Are Our Feelings And Our Faces Mismatched?
By Karen and Erica
You likely have been told: You look great for your age. We’re sure you do look great. But you look your age. How else could you look?
The idea behind this saying is, of course, that a woman over a certain age (forty? fifty?) is not going to look too good, so if you have held it together at all, you should be praised. And proud. And because that idea is something we have all grown up with, even though it is profoundly agist, it affects how we feel about ourselves.
What does this nefarious saying do to us? It makes us see a difference between how we feel—vibrant and vigorous—and how we think we look in the mirror—some age that is not vibrant or vigorous. It turns out this is because we are programmed to think vibrant vigor belongs only to younger faces than the ones we achieve when we achieve age.
The apparent mismatch between how we feel and what we see causes mental dislocation. This dislocation even has a name: the mask of aging.
There is a decades-old term I only recently learned of that helps explain this strange paradox. It’s called the mask of aging).
The mask of aging represents the phenomenological experience of some women as they age, in which they cannot reconcile their inner youthful selves with their aging external bodies. This contrast between how they feel and how they look can be disorienting and upsetting.
On the inside, they feel young and vibrant. Having also gained the benefit of wisdom that life experience brings, they now feel both young and wise—a winning combination that is sure to raise self-esteem and self-image.
But when they gaze in the mirror and see a woman who looks quite wise but not very young, the mismatch is difficult to accept. Their reflection of this aging woman is experienced as a betrayal of the young woman to whom their inner identity is bound. This incongruence becomes a threat to their self-worth.
Luckily, perceptions are slowly changing.
It Is difficult, both globally and locally, not to be aware that the identities offered to older adults are becoming more diverse. A tendency to redescribe aging as a time of activity, social engagement, and productivity rather than of decline and dependency has influenced thinking, nationally, regionally, and globally, and is reflected in the United Nations declaration of the Second World Assembly on Ageing (2002). Stereotypes that may have held 20 years ago are becoming increasingly unstable and, like the statues of so many 20th-century dictators, are liable to imminent collapse.
We look forward to the imminent collapse of this antiquated presumption, so everyone can see the truth—those of us over 30, as well as those of us well beyond 65, look just grand. Elegant, aware, wise, happy. We don’t look all wide-eyed and dewy. But why would we want to? Well, maybe because we have been hearing all of our lives that younger women are more desirable than older ones. But that is a myth to which only those with a narrow view of women’s value subscribe.
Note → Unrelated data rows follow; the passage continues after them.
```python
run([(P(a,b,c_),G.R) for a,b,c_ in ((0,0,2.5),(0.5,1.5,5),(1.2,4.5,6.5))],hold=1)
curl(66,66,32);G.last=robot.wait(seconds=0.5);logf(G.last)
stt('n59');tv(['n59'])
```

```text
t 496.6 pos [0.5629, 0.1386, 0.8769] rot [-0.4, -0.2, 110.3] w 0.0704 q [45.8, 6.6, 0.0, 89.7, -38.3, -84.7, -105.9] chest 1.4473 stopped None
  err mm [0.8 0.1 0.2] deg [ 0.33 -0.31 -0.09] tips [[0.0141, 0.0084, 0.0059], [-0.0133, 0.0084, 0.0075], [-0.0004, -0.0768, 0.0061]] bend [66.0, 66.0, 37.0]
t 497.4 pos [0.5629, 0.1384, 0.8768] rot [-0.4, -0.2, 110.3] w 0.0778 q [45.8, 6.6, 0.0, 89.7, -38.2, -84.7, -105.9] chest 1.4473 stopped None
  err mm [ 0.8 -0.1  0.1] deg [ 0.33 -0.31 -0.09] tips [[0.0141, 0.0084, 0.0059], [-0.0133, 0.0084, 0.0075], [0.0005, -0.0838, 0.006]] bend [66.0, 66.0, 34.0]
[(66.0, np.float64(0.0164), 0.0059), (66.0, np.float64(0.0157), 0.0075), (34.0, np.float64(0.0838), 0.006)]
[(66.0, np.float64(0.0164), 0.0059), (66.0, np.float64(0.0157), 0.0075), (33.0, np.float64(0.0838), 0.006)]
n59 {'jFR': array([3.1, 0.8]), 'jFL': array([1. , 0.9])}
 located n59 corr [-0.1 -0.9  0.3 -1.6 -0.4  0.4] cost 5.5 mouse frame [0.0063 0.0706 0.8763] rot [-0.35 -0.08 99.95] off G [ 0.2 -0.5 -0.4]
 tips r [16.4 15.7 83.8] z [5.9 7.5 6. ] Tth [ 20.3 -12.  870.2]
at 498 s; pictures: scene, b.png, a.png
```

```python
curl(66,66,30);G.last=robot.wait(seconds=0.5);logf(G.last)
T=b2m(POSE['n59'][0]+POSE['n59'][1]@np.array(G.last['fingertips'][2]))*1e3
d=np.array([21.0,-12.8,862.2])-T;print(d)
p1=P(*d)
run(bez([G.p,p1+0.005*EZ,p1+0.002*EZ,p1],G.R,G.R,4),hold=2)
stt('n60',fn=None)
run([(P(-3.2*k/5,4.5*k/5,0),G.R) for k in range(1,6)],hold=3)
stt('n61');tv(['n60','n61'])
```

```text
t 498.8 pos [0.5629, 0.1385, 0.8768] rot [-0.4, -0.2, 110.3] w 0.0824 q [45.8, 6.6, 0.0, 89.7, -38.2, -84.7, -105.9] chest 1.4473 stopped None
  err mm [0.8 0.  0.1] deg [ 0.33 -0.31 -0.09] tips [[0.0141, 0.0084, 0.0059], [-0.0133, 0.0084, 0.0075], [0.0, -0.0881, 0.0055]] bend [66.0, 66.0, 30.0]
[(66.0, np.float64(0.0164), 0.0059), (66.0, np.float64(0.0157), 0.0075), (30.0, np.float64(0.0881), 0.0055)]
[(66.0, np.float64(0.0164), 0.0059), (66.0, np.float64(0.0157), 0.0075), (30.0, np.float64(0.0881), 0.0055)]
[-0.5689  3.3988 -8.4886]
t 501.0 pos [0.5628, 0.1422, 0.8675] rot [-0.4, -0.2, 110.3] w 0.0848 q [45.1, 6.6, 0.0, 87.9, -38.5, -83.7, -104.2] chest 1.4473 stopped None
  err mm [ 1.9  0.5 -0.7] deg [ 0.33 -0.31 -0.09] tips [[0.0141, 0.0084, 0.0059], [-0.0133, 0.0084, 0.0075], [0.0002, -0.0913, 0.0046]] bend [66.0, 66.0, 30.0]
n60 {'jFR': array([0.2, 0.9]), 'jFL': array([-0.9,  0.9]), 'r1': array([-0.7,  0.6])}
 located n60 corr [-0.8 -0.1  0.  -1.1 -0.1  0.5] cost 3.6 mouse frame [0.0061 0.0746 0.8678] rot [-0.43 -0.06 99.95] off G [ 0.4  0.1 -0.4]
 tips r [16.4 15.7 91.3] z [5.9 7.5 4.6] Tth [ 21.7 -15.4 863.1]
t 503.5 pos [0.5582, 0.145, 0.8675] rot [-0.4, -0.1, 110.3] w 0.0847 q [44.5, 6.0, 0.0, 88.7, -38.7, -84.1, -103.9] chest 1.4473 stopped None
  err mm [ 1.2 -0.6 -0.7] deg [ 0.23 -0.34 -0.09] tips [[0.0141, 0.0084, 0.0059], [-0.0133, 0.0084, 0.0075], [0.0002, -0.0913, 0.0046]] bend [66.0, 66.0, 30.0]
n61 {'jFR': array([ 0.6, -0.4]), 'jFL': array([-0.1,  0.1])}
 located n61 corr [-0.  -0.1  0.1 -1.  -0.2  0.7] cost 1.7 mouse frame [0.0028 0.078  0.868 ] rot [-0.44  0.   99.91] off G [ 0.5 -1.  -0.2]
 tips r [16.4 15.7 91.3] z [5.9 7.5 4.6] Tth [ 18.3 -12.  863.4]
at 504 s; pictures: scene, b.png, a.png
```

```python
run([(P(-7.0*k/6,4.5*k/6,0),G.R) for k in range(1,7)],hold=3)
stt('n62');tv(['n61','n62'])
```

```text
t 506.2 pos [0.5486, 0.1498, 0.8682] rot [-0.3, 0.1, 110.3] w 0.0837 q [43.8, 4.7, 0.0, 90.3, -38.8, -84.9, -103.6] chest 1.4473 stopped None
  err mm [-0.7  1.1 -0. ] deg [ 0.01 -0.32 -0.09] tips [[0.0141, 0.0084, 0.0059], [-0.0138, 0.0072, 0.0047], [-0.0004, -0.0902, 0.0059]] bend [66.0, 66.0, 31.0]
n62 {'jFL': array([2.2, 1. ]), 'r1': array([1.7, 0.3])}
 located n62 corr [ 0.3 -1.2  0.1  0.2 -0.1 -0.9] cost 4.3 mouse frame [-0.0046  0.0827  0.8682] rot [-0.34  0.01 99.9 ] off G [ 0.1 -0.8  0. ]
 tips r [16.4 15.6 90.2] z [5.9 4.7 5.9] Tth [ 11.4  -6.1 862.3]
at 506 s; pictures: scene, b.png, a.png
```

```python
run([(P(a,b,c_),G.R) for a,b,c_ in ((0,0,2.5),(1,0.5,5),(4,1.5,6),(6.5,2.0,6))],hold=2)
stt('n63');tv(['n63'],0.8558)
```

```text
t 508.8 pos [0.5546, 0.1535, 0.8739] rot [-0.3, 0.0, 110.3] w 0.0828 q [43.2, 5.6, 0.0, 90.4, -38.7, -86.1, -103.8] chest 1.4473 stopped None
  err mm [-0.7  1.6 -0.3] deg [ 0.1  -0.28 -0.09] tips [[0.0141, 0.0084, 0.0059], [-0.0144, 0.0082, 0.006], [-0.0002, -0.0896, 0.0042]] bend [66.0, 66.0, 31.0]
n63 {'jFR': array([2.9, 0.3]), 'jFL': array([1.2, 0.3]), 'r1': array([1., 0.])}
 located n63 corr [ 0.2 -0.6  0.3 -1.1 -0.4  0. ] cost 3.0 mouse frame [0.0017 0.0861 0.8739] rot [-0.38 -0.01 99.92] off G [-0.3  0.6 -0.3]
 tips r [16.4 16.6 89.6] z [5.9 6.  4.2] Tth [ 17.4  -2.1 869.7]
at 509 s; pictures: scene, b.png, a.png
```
Youth is wonderful. But as women get older, we get better. For one thing, we become excellent leaders.
Indeed, the image of the lonely, cranky senior simply doesn’t match reality. Instead, we tend to be happier as we age. The older adults we surveyed (in their 60s, 70s and 80s) were more likely to report feeling calm, optimistic, cheerful and full of life, and less likely to report hopelessness, restlessness, nervousness or sadness, than those in their 20s, 30s and 40s. The results are supported by a body of scientific literature showing that happiness is roughly U-shaped, dipping at mid-life and increasing as we age.
This is good news for leadership, because who wouldn’t want a calm, optimistic boss? These traits aren’t simply plusses, but actually provide the bedrock for solid leadership. By being the center of calm, leaders inspire those around them to do their best work because everyone is operating from a place of trust.
As many of us have experienced, emotions are contagious, as are mental states, whether positive or negative. When leaders operate from a place of confidence versus insecurity, the ripple effect brings teams together rather than pushing them apart. Less stress and doubt at the top is good for the entire food chain.
For another, older women (and older men) benefit hugely from healthy longevity, and from all the wonderful new options for keeping disease at bay. As a result, for the first time in history we can be both experienced and full of life at the same time. That’s why we feel so vibrant. And that’s why our faces, reflecting our years of life, are a perfect match.
Indeed, this congruence between experience and health is truly historic. The world needs to take advantage of the amazing new possibilities it offers—especially for older women. But, for older women to achieve full social recognition, we need to advocate for women at all ages so that we all learn together the value at each age.
The hard truth is that older women are perpetually excluded from global policy and advocacy discussions because of the insidious nature of ageism and sexism. We need to push for the inclusion of women in all advocacy talks, at all ages and life stages. This doesn’t just mean discussions about women’s rights, but also human rights in general.
There’s no reason to separate the conversation by age group; we’re all family, friends, and community members. We have interconnected relationships that are not arbitrarily compartmentalized by generation or biological age. Issues pertaining to one generation affect the others (and our future selves), so it makes sense to work together and shore each other up. Applying a life course perspective to social policy development can help protect the rights of women from youth through older age.
If women at every age are valued for what they have to offer at any age, when we look in the mirror we will see ourselves exactly as we are—women who look the age we have achieved, beautiful and vigorous. Women who are ready to lead.